Forty years on from the opening of its first hotel, The Ascott Singapore, in 1984, The Ascott Limited now has a presence in over 40 countries, with more than 940 properties – and is showing no signs of a slowdown.

The strategic acquisition of global serviced apartment provider, Oakwood Worldwide, in the second half of 2022, has propelled the company’s growth with over 20 new signings since the acquisition.

The Oakwood portfolio has grown by more than 20% post acquisition making it one of The Ascott Limited’s fastest growing global brands.

With almost 18,000 units to date, Oakwood is now in 48 cities globally, having entered new destinations including Busan in South Korea, Batam and Bali in Indonesia, Penang and Kota Kinabalu in Malaysia, Visakhapatnam, Chennai and Navi Mumbai in India, as well as Ha Long in Vietnam.

“With more operationally ready properties coming onstream at a faster pace, we are seeing immediate contribution of the Oakwood portfolio to Ascott’s recurring fee income; which is in line with our aim to double fee earnings to more than S$500 million by 2028,” said The Ascott Limited Chief Executive Officer, Kevin Goh.

Ascott will continue to pursue “transformative deals” to accelerate expansion and access new markets, according to Goh.

“The strategic benefits of inorganic expansion extend beyond incremental growth,” he said.

“They have empowered us to unlock economies of scale, streamline operations, and enhance overall competitiveness over the years.

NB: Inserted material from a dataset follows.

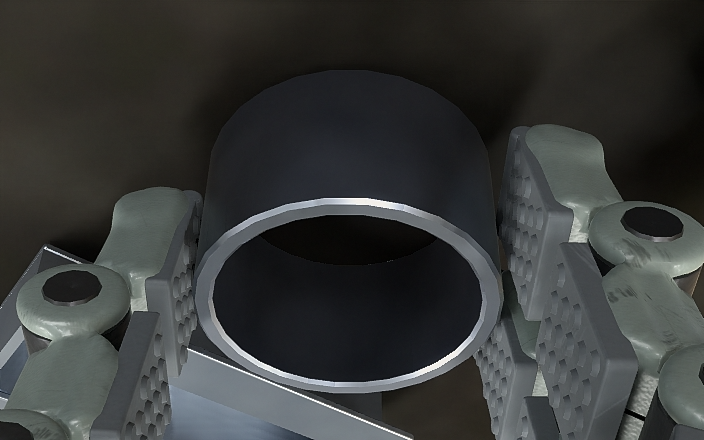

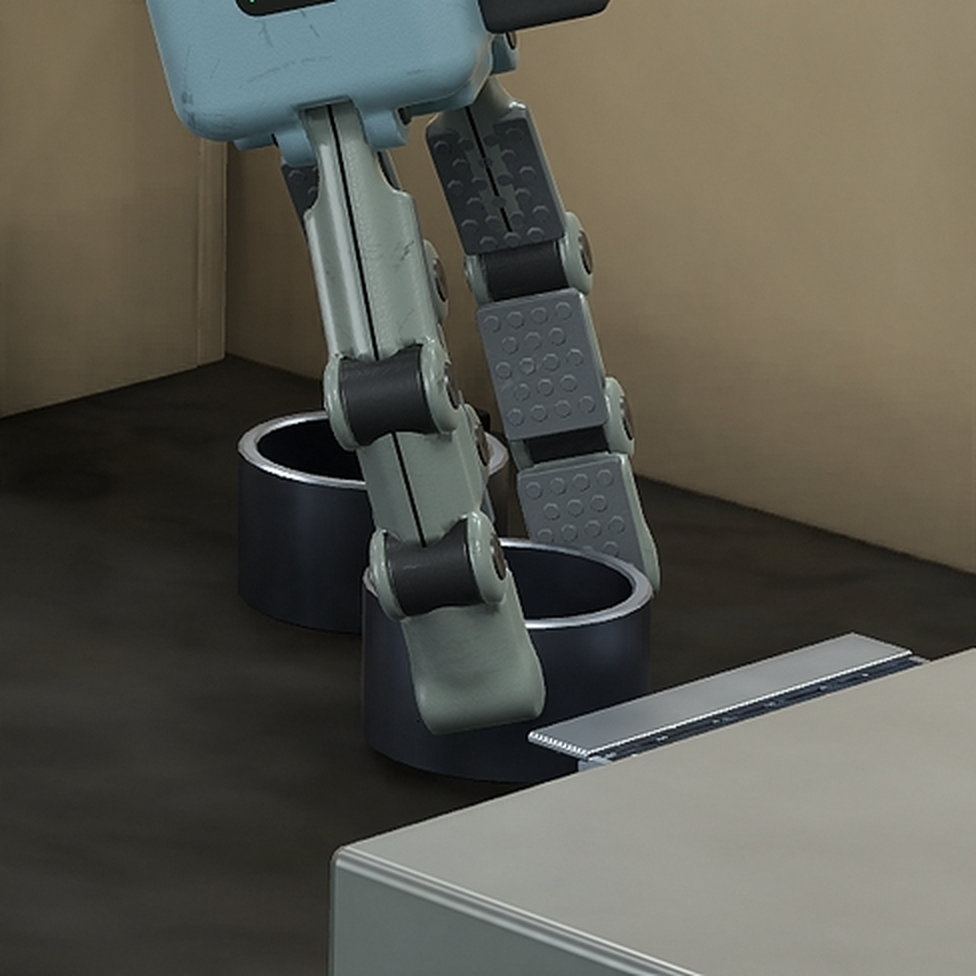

“Coupled with our continued focus on organic signings of management and franchise contracts, we not only intend to keep pace with industry trends but to break new grounds and stay ahead, positioning Ascott as a global leader in hospitality.”

As an owner and operator, serviced residences has long remained an important part of The Ascott Limited’s portfolio, alongside its hotels and coliving properties through its selection of hospitality brands – Ascott, Citadines, Lyf, Quest, Somerset, The Crest Collection and The Unlimited Collection.

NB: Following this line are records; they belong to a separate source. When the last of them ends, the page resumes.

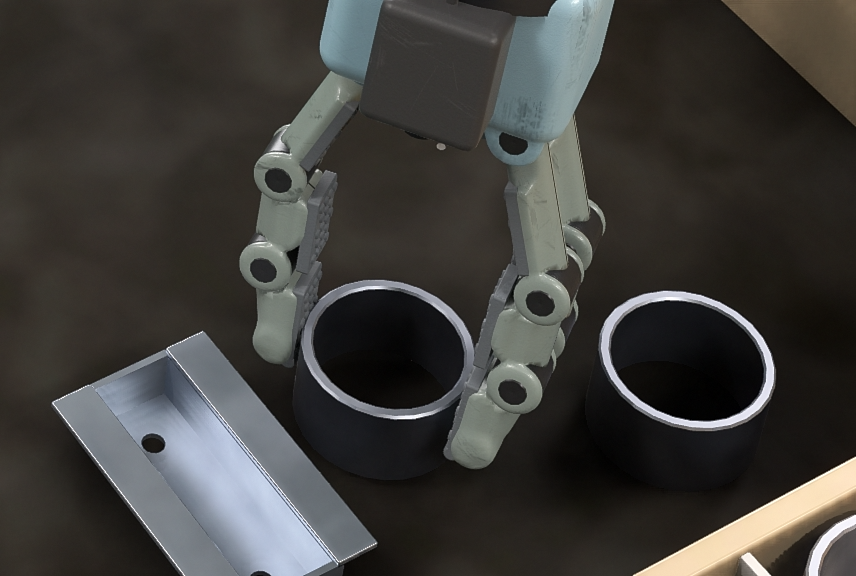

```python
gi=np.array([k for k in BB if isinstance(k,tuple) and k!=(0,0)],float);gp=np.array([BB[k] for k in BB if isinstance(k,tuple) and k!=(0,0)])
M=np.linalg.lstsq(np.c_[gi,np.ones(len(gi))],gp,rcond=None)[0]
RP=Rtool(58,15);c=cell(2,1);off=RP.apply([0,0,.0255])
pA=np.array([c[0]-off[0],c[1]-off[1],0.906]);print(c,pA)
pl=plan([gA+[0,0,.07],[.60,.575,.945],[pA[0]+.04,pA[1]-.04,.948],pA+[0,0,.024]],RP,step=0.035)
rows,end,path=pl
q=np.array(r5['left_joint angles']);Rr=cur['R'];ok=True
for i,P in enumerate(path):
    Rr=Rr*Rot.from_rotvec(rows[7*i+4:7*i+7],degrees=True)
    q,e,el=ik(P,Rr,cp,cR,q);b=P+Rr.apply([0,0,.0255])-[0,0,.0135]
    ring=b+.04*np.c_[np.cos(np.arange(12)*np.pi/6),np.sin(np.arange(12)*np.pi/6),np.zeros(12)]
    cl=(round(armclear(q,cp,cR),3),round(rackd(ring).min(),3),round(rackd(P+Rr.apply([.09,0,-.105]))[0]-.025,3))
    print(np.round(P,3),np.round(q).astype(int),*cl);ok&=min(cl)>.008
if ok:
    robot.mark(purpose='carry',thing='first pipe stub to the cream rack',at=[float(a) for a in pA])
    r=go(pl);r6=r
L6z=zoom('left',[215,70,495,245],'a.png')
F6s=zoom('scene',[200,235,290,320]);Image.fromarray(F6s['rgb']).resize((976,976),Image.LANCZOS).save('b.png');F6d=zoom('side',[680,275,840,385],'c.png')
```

Siew Kim Beh, The Ascott Limited

At a media briefing in Yokohama, The Ascott Limited’s Chief Financial and Sustainability Officer and Managing Director for Japan and Korea, Siew Kim Beh, told journalists that Asia Pacific continues to be an important market for its brands.

“While we have presence all over the world, about 80% of [our business] is in Asia Pacific,” she said.

“That’s also very exciting, because APAC is where we see a lot of growth in terms of travel and there is a lot of opportunity for us to tap into this growing market, while we continue to grow our presence in Europe, and also now in the US as well.”

‘Flex-hybrid’ model

Ascott’s ‘flex-hybrid’ model – catering to both long- and short-stay guests – has proven invaluable to the business, particularly during the pandemic, Siew Kim Beh explained. 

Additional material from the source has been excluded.